The purpose of PRE in OpenFHE is to switch an existing FHE ciphertext (encrypted using BGV, BFV, or CKKS) from one secret key to another without having access to either of the secret keys (or the original secret key). This re-encryption is done using a special (public) re-encryption key.
Okay, thank you for clarifying and the advice. I guess I receive initially inaccurate PRE information. Thanks for the recommendations, I shall check those out and see if they can help solve my issue.

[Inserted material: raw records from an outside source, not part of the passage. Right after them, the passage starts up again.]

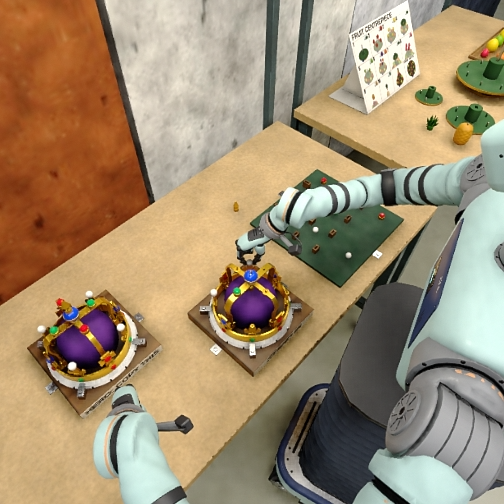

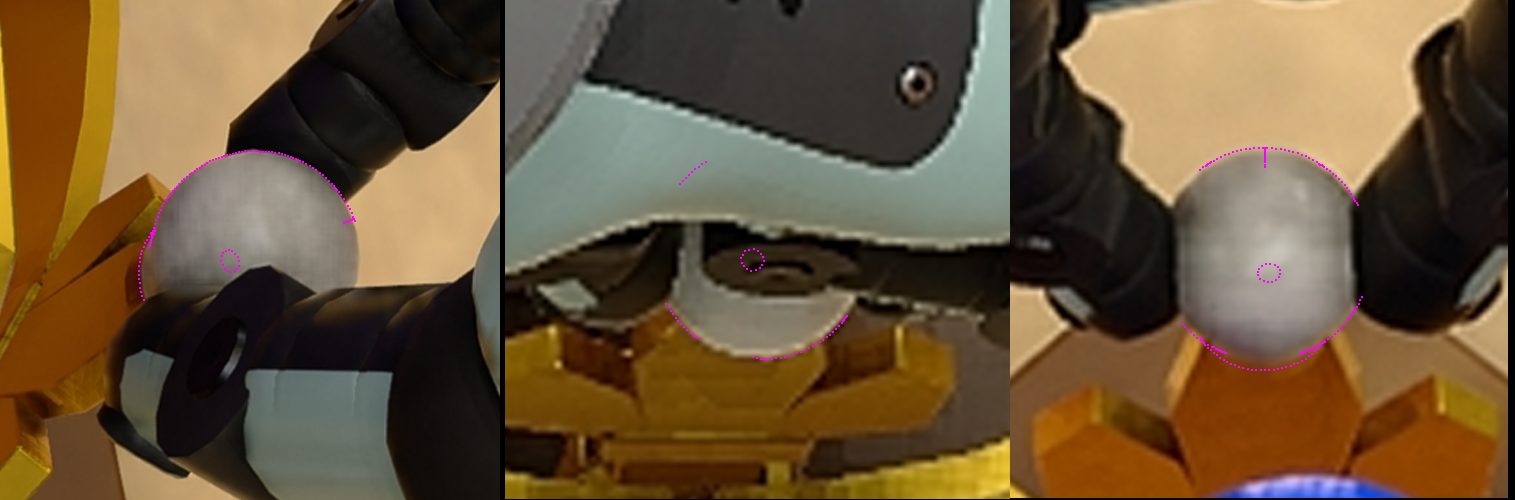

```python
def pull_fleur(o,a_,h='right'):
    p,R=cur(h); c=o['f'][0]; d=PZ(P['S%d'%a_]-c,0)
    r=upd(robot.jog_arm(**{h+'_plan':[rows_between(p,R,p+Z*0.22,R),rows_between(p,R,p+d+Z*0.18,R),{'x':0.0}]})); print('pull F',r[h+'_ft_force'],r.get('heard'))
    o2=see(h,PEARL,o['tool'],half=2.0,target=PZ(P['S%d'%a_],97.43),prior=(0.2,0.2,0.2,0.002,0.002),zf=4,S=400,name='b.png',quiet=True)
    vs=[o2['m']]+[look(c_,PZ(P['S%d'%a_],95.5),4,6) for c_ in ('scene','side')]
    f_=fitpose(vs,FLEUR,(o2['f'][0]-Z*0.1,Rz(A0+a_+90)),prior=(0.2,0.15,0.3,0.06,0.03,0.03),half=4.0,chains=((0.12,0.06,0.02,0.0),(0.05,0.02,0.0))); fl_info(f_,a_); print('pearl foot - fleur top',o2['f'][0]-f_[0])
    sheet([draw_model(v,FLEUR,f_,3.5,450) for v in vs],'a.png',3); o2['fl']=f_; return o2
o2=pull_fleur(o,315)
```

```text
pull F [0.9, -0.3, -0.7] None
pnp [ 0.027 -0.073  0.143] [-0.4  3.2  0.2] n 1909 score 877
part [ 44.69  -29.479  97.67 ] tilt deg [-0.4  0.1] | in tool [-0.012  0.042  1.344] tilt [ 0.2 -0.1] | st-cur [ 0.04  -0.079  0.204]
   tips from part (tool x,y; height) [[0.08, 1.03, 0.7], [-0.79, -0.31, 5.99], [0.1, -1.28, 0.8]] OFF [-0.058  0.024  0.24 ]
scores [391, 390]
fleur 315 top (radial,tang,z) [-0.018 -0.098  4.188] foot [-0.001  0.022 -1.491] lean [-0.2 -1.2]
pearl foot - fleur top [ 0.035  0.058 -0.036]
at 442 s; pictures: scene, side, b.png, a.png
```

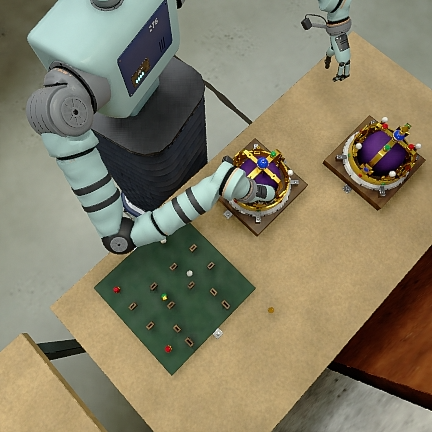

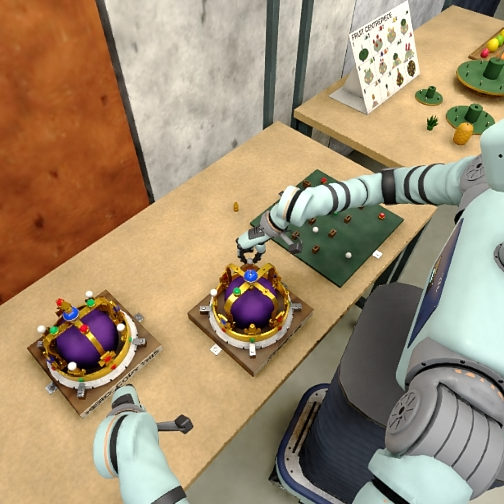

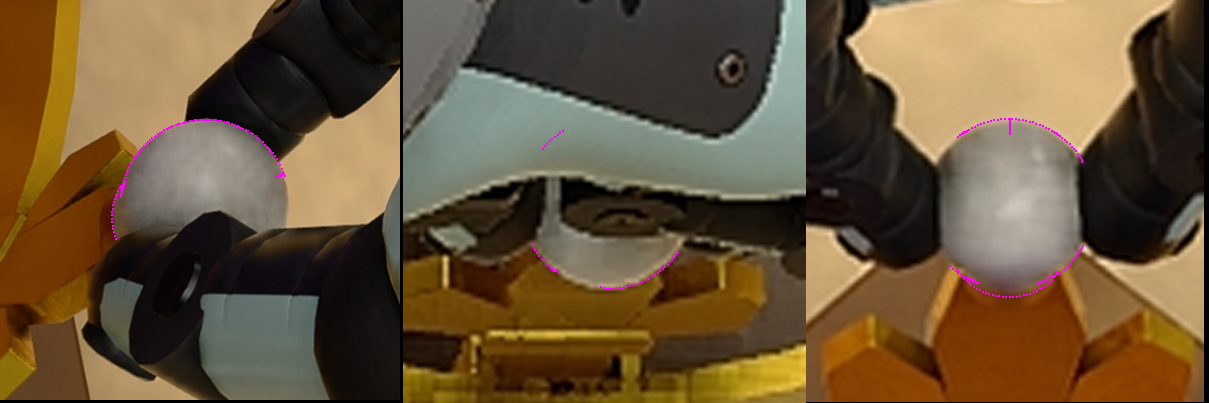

Hi @ypolyakov I am a complete newby when it comes to encryption. I was after the same solution @cdailey seems to be presenting i.e. using non HE encryption schemes found on most languages together with FHE on the Proxy. If I get it right that is not possible. So, are you aware of any practical scheme which will allow me to deploy PRE on multiple platforms without the need to create bindings of OpenFHE on each one e.g.use another FHE implementation on the client e.g, MSFT Seal, etc. together with OpenFHE on the Proxy? Thanks a lot in advance
Thank you for your question. First, I would like to add a clarification. MSFT SEAL implements the same FHE schemes as OpenFHE, i.e, BGV, BFV, and CKKS (OpenFHE also implements some additional schemes + threshold FHE + PRE). So I do not really see any benefit in using both SEAL and OpenFHE if both FHE and PRE are needed (OpenFHE can handle both).

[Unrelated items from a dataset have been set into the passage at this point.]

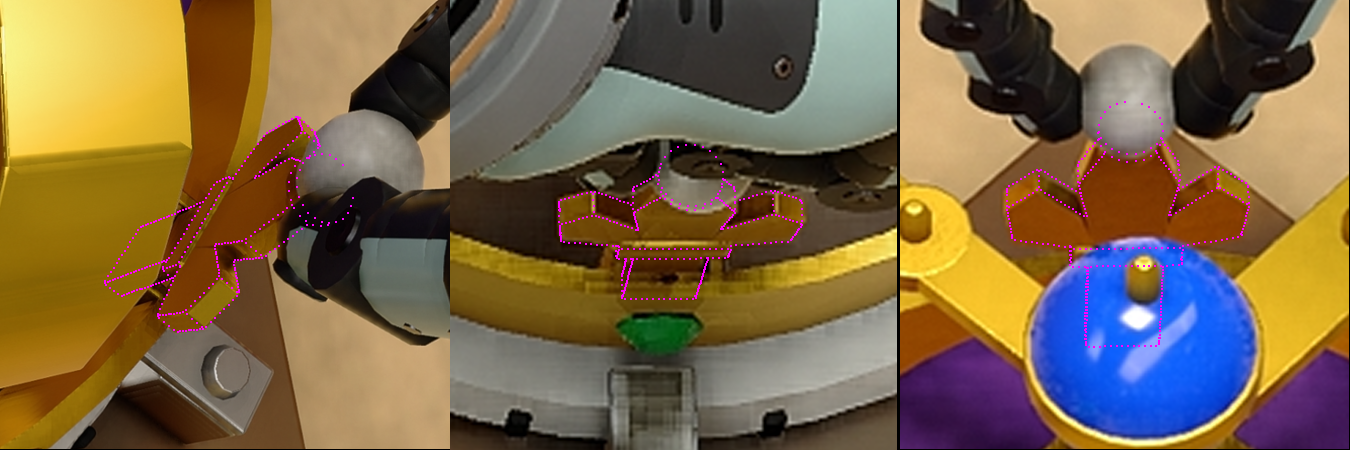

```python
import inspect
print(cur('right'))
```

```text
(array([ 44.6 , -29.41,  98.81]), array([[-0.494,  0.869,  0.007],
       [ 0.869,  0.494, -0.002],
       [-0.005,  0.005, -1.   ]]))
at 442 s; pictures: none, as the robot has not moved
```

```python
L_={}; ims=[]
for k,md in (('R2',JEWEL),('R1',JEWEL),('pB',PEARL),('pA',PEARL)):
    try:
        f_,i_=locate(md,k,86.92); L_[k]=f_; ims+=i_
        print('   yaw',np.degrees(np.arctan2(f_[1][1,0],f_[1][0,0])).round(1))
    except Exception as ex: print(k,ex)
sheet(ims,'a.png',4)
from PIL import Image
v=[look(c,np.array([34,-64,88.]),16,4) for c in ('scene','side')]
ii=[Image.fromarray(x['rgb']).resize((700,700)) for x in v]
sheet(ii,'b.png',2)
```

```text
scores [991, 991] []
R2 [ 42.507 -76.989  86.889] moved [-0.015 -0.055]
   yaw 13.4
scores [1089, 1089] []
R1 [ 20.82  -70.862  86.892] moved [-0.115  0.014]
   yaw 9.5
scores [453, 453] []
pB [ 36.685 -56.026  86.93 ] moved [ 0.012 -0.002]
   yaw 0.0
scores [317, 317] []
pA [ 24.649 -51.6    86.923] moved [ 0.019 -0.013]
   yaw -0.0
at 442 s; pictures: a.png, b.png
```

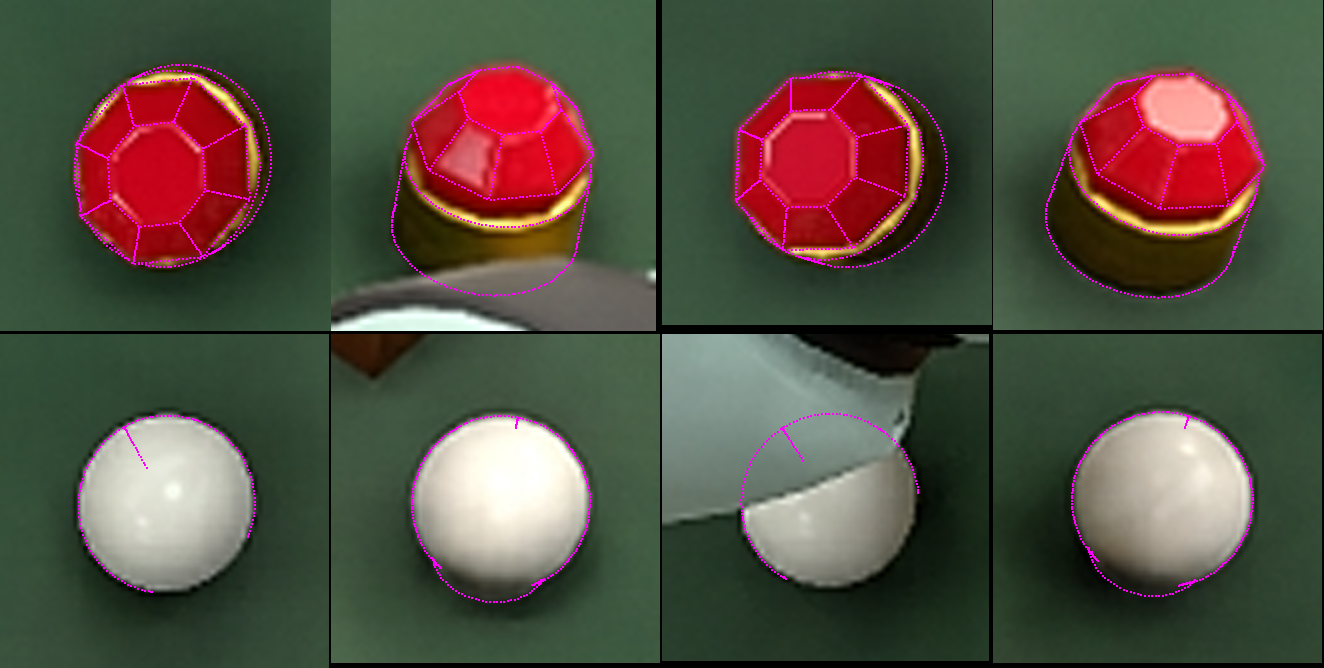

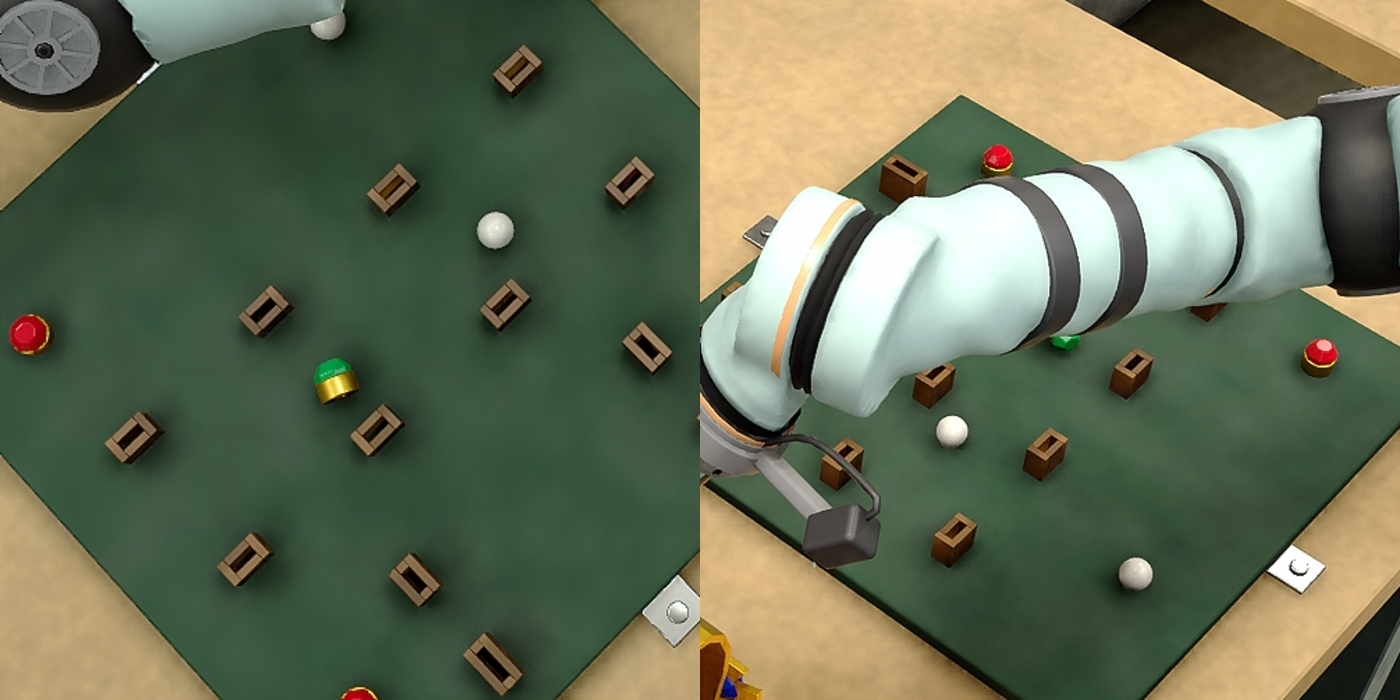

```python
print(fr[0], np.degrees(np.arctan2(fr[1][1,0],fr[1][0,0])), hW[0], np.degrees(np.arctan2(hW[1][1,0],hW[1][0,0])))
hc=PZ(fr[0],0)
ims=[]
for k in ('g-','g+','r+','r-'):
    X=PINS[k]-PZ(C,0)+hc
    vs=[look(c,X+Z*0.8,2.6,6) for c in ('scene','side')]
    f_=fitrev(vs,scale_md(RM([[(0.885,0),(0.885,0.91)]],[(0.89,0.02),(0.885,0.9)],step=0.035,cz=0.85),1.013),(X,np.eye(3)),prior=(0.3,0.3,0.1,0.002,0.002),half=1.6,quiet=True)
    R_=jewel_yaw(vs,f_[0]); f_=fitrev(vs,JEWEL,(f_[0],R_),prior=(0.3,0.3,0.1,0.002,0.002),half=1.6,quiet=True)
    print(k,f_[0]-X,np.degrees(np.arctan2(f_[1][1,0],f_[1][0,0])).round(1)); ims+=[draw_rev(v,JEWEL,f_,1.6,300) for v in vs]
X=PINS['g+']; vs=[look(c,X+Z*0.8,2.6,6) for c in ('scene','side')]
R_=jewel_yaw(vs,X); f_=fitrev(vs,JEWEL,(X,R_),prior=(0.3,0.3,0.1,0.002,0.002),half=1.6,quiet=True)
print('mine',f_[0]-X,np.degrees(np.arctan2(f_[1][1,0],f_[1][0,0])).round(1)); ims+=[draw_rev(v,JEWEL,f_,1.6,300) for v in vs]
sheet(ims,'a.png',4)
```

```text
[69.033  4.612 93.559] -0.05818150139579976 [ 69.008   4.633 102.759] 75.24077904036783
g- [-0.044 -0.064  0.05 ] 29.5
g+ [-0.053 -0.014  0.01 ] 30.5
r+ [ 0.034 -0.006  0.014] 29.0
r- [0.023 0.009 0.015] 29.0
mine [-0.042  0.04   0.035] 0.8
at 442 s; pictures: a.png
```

The main problem is in converting a non-FHE scheme to an FHE one. In addition to the prior paper on PASTA, I suggest looking at Section VIII of Survey on Fully Homomorphic Encryption, Theory and Applications and a later paper on FASTA (FASTA - a stream cipher for fast FHE evaluation). One can theoretically implement AES to FHE conversion in OpenFHE using the FHEW/TFHE schemes (see around 30:00 in the webinar on Boolean applications: Homomorphic Encryption for OpenFHE Users – OpenFHE.org), but this would be very slow for use in practice at this time. In summary, efficient conversion from a non-FHE scheme to an FHE one is currently an active topic of research.

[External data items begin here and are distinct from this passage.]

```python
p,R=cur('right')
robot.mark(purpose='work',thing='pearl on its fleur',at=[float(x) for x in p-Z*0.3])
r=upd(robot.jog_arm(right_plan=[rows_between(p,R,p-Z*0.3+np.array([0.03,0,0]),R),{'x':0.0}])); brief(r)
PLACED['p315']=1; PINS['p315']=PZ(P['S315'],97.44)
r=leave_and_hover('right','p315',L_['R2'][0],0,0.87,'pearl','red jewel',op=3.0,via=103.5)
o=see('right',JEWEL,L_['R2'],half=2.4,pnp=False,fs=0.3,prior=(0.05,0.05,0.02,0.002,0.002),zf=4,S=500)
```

@ypolyakov thanks for the prompt reply and the extra materials.
The idea to combine SEAL and OpenFHE was so that I can use already implemented bindings for other languages than C++, which AFAIK are not available from OpenFHE. For example SEAL offers Python, Typescript and JavaScript bindings so that would enable me to use SEAL on the front end for example while using OpenFHE on the backend performing PRE.
Not sure what level of support you need, but there is the open source JS bindings Palisade-WASM. Unfortunately, we haven’t had time to move the code over to OpenFHE yet, but I wanted to make you aware of its existence
Brilliant, thanks a lot! I need to start a prototype implementation now, so could you confirm that I should be able to encrypt with MSFT SEAL and re-encrypt with OpenFHE when using the same FHE scheme on both libs? BTW if this prototype works it would result in an OpenFHE binding for Erlang
The serialization formats for SEAL and OpenFHE are significantly different. So it will not work. Serialization interoperability between libraries is something we discussed at one of the earlier standards meetings, but this topic appeared premature at the time.
If you only need JavaScript and TypeScript bindings, then you could use PALISADE for now. The migration from PALISADE to OpenFHE (once JS and TS bindings are added to OpenFHE) should be relatively straightforward. There is also a light Python wrapper for PALISADE: PALISADE / PALISADE Python 3 Demos · GitLab . Hopefully this is helpful.